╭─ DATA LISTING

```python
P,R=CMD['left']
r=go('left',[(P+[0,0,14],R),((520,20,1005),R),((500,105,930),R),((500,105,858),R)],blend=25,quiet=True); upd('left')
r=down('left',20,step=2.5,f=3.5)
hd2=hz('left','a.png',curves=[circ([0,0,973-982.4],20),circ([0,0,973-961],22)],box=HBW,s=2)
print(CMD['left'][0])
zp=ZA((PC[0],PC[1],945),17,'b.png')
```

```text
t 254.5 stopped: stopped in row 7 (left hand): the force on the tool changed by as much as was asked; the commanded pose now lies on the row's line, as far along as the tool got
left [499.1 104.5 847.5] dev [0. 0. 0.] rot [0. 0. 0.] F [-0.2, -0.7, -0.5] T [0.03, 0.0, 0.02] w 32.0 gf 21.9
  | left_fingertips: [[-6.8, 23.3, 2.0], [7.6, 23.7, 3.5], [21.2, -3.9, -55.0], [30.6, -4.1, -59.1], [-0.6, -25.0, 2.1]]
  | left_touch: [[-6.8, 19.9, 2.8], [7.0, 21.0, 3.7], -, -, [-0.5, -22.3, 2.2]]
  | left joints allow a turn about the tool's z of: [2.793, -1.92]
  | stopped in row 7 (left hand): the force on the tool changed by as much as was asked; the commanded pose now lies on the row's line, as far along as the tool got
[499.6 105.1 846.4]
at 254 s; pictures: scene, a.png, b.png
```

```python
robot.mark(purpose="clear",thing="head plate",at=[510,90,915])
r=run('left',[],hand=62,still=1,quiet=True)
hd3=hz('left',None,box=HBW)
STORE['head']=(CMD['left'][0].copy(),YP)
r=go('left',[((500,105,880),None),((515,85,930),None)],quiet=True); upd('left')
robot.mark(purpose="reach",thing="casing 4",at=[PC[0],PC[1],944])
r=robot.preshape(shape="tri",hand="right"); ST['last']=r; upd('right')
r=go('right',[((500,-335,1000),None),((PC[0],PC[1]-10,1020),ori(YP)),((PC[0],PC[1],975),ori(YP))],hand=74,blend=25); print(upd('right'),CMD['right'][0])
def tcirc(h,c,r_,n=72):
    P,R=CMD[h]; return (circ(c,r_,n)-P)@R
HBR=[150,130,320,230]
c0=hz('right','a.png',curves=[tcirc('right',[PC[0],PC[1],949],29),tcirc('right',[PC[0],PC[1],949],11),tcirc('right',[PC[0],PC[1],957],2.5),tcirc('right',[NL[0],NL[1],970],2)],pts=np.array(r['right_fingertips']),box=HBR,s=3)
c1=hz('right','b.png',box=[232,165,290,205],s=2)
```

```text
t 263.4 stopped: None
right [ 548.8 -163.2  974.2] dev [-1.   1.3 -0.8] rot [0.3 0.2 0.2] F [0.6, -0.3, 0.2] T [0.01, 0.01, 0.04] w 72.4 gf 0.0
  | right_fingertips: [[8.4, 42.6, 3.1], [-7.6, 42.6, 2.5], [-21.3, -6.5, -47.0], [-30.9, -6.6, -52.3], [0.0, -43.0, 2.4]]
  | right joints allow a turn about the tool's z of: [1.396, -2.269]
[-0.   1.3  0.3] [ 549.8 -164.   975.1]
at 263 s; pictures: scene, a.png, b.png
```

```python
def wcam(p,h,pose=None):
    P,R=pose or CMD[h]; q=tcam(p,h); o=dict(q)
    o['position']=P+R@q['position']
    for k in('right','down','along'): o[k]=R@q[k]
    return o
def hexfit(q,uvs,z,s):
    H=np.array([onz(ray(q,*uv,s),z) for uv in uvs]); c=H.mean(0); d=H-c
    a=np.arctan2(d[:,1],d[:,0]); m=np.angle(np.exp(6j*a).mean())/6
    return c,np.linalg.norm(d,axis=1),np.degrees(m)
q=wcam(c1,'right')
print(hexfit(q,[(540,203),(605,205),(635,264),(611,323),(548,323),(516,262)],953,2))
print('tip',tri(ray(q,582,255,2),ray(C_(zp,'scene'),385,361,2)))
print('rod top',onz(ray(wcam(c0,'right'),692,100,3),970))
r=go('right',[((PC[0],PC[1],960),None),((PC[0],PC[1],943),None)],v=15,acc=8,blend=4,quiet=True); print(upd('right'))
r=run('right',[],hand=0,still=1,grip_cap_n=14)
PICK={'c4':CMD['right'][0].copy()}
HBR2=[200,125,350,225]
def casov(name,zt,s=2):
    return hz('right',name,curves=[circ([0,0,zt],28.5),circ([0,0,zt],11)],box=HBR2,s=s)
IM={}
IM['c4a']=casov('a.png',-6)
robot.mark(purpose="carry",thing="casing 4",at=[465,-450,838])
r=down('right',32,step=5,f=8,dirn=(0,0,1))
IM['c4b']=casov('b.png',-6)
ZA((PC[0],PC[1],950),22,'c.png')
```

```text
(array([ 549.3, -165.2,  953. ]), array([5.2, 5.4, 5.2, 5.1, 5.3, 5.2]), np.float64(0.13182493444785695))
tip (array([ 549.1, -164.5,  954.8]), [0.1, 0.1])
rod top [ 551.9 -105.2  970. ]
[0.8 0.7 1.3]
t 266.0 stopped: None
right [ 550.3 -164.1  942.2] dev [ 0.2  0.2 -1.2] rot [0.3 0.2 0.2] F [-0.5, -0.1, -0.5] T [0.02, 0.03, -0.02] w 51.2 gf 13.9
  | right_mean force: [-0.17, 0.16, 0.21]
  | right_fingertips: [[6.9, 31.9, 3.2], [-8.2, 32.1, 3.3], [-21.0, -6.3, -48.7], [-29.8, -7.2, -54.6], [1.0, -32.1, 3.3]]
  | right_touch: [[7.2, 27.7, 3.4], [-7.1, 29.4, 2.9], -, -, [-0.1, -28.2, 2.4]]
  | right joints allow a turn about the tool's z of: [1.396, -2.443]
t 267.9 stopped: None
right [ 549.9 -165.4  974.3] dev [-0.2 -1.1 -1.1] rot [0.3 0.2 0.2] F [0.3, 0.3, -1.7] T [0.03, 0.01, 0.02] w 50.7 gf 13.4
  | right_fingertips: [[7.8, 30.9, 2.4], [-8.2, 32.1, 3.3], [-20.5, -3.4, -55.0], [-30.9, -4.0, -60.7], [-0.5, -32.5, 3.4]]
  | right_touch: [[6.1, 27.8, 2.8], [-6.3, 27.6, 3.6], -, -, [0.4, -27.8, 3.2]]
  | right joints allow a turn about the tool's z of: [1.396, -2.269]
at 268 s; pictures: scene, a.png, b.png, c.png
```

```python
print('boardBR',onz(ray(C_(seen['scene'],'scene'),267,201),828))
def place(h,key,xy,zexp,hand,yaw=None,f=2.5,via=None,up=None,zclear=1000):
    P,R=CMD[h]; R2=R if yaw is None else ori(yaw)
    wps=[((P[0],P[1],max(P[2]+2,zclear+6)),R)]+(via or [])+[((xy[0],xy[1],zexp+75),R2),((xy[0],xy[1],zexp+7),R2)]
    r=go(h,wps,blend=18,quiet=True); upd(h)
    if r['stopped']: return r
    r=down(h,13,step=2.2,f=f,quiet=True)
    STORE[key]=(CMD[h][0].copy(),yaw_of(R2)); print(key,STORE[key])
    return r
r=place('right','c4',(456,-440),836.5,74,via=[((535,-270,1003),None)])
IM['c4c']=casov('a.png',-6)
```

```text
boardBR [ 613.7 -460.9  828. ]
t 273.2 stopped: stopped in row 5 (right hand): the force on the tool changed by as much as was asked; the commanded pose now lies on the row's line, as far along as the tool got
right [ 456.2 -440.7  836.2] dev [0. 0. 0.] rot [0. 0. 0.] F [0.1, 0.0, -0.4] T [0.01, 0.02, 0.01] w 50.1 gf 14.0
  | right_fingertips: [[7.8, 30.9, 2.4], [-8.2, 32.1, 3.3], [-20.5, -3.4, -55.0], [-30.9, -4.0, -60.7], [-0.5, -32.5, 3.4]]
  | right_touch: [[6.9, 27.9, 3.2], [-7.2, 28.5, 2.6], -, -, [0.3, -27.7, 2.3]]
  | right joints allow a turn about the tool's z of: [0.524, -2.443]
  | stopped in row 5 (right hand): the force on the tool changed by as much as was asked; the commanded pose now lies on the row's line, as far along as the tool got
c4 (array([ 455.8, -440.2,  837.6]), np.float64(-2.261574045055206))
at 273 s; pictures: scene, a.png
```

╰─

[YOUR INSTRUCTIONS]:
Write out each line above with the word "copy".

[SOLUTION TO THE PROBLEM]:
STORE['head']=(CMD['left'][0].copy(),YP)
PICK={'c4':CMD['right'][0].copy()}
    STORE[key]=(CMD[h][0].copy(),yaw_of(R2)); print(key,STORE[key])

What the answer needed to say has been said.